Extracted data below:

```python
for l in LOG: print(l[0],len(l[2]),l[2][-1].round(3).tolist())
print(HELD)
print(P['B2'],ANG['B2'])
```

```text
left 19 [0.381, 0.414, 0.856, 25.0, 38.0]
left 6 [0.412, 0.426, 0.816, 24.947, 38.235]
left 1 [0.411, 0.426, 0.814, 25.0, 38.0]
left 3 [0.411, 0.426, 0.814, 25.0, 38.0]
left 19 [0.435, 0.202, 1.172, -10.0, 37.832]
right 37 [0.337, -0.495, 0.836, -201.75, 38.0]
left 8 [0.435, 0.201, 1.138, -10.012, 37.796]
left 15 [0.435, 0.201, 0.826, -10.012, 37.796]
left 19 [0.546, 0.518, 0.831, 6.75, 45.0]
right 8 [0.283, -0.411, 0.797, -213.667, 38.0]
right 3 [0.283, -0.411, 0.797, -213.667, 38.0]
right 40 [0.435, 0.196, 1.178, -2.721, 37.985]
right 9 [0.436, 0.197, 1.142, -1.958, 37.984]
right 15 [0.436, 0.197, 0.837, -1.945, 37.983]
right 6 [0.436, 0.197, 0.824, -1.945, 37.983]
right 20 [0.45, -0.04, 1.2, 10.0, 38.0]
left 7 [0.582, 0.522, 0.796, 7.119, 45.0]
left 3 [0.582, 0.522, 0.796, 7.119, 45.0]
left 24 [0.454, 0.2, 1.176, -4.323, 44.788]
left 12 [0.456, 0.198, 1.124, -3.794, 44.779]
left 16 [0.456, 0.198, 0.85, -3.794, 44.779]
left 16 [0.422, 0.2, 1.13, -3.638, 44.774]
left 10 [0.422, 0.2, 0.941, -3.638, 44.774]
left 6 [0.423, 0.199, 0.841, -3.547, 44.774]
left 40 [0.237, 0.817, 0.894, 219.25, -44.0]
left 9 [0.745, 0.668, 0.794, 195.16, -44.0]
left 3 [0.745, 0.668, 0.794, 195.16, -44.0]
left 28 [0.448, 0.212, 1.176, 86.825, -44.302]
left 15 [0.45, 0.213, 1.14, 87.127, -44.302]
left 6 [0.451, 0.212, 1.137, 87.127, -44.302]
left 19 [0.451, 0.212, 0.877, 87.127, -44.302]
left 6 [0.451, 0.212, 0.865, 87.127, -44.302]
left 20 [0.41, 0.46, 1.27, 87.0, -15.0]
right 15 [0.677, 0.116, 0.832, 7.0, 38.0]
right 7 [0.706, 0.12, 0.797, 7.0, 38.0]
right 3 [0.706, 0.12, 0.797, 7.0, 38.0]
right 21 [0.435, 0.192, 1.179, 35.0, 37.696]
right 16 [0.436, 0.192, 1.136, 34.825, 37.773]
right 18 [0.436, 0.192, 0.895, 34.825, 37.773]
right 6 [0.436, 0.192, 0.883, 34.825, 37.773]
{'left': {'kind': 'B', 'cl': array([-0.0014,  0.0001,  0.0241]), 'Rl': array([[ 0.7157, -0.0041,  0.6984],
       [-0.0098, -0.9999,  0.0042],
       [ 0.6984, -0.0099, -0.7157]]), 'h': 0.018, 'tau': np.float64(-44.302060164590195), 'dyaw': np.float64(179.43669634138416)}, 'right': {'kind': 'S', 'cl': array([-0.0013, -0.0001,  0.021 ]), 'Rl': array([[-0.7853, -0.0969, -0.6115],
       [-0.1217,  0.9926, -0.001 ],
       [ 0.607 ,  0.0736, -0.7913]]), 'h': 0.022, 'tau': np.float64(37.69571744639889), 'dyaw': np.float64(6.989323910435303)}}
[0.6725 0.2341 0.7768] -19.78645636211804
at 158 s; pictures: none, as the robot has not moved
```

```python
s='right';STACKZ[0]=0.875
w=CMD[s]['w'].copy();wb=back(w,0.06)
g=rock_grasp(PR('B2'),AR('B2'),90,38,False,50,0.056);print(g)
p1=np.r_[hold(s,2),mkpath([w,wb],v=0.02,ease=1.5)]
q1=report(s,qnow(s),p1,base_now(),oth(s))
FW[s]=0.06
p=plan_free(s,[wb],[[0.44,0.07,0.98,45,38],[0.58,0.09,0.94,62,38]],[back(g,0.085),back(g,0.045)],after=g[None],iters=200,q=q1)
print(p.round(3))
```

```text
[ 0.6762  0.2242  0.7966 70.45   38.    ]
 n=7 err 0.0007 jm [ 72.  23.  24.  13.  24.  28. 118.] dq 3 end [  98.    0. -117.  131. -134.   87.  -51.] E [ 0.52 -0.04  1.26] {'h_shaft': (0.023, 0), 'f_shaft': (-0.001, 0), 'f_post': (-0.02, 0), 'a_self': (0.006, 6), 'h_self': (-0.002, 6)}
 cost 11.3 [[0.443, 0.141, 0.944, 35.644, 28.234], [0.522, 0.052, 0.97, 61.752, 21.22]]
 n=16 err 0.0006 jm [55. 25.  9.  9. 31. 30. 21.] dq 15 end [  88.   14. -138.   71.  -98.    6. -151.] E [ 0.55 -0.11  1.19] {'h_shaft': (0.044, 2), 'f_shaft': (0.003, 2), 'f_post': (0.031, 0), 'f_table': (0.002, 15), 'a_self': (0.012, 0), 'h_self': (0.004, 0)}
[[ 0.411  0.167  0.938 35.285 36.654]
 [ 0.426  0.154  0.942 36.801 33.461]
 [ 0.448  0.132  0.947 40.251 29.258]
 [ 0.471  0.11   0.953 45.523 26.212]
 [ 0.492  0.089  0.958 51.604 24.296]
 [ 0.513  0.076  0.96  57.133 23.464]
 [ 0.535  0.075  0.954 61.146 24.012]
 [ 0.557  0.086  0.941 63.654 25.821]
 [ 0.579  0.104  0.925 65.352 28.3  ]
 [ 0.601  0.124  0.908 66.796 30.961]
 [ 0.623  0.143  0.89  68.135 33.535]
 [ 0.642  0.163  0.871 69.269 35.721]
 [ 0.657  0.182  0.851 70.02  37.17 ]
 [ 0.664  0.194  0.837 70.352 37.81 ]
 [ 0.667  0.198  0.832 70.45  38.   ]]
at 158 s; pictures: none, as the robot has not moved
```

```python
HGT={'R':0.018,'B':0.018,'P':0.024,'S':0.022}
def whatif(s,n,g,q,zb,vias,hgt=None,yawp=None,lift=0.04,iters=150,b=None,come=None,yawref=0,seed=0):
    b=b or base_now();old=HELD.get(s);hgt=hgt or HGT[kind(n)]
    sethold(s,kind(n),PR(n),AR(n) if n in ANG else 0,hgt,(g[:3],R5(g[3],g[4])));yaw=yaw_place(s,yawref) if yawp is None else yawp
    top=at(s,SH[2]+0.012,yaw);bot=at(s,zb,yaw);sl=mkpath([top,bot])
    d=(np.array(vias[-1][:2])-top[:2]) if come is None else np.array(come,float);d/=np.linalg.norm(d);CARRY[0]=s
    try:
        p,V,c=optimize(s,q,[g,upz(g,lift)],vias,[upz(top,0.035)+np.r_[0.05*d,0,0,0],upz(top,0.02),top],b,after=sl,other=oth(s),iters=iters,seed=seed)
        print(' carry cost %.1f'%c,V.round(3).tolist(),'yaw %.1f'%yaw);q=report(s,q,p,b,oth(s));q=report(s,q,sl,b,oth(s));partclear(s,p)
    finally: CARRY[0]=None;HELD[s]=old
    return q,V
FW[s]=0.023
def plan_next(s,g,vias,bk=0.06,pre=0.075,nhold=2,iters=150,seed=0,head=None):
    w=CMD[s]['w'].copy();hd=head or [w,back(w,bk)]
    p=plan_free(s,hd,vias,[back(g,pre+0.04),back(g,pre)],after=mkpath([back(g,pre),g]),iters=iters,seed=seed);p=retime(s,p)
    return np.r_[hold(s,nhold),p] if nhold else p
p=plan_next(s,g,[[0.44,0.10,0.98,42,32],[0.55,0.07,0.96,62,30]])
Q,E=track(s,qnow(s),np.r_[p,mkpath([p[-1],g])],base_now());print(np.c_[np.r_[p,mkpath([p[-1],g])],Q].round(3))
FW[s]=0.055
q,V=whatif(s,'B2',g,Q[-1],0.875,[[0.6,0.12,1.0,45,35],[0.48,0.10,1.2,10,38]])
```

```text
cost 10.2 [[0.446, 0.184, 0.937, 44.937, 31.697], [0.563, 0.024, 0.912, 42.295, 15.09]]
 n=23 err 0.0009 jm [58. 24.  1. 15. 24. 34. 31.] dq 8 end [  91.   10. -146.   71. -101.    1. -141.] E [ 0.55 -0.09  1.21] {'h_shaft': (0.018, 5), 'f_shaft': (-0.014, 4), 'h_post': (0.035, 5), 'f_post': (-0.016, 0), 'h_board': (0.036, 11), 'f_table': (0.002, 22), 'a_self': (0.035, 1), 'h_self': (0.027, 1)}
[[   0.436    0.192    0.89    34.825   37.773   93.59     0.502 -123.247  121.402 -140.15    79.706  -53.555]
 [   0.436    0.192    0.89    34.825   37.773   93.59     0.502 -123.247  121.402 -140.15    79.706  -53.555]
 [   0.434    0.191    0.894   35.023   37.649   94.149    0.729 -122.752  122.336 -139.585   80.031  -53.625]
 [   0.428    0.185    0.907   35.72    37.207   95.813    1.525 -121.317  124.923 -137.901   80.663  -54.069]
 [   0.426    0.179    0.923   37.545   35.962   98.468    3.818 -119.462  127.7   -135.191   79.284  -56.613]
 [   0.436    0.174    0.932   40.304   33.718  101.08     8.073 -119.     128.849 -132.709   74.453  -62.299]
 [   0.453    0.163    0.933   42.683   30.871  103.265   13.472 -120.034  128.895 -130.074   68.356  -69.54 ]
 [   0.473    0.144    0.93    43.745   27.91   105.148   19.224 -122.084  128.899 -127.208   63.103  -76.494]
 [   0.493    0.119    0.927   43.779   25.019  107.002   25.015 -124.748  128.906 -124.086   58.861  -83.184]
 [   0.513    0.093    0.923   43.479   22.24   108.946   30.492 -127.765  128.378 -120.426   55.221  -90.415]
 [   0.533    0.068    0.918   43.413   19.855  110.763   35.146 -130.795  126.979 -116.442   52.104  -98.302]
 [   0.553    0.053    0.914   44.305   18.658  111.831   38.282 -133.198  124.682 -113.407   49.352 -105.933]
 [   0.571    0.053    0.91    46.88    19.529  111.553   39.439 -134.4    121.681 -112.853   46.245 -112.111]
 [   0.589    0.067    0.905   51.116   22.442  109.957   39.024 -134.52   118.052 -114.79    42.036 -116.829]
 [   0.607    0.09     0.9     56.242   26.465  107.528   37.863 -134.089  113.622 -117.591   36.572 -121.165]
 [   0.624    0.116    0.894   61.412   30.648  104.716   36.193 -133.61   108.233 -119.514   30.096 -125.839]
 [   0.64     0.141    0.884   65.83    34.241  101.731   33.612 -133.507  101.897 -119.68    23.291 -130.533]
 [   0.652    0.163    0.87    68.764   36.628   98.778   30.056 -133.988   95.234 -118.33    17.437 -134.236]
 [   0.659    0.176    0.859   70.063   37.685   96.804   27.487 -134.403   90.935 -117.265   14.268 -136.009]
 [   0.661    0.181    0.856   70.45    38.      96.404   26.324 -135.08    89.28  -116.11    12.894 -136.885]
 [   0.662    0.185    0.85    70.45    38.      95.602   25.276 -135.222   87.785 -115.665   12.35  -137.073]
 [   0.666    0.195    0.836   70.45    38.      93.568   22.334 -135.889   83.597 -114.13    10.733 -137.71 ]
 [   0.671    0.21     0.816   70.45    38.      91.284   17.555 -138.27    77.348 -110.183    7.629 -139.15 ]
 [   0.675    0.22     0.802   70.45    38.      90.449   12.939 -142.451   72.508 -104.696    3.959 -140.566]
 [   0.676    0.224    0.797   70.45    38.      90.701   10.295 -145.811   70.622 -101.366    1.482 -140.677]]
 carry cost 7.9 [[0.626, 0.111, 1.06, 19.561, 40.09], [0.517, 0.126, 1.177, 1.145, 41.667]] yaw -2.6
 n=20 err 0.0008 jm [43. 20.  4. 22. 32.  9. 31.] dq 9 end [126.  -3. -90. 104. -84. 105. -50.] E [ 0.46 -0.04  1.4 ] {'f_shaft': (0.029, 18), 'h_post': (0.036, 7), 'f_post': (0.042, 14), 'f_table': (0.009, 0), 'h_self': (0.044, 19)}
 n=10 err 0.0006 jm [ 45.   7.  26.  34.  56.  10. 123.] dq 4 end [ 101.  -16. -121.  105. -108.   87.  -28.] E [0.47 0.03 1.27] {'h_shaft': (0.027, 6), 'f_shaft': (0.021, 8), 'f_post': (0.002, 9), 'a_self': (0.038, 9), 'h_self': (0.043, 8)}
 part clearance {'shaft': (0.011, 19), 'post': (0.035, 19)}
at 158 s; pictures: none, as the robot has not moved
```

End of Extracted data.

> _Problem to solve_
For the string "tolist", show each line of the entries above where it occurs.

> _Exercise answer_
for l in LOG: print(l[0],len(l[2]),l[2][-1].round(3).tolist())
        print(' carry cost %.1f'%c,V.round(3).tolist(),'yaw %.1f'%yaw);q=report(s,q,p,b,oth(s));q=report(s,q,sl,b,oth(s));partclear(s,p)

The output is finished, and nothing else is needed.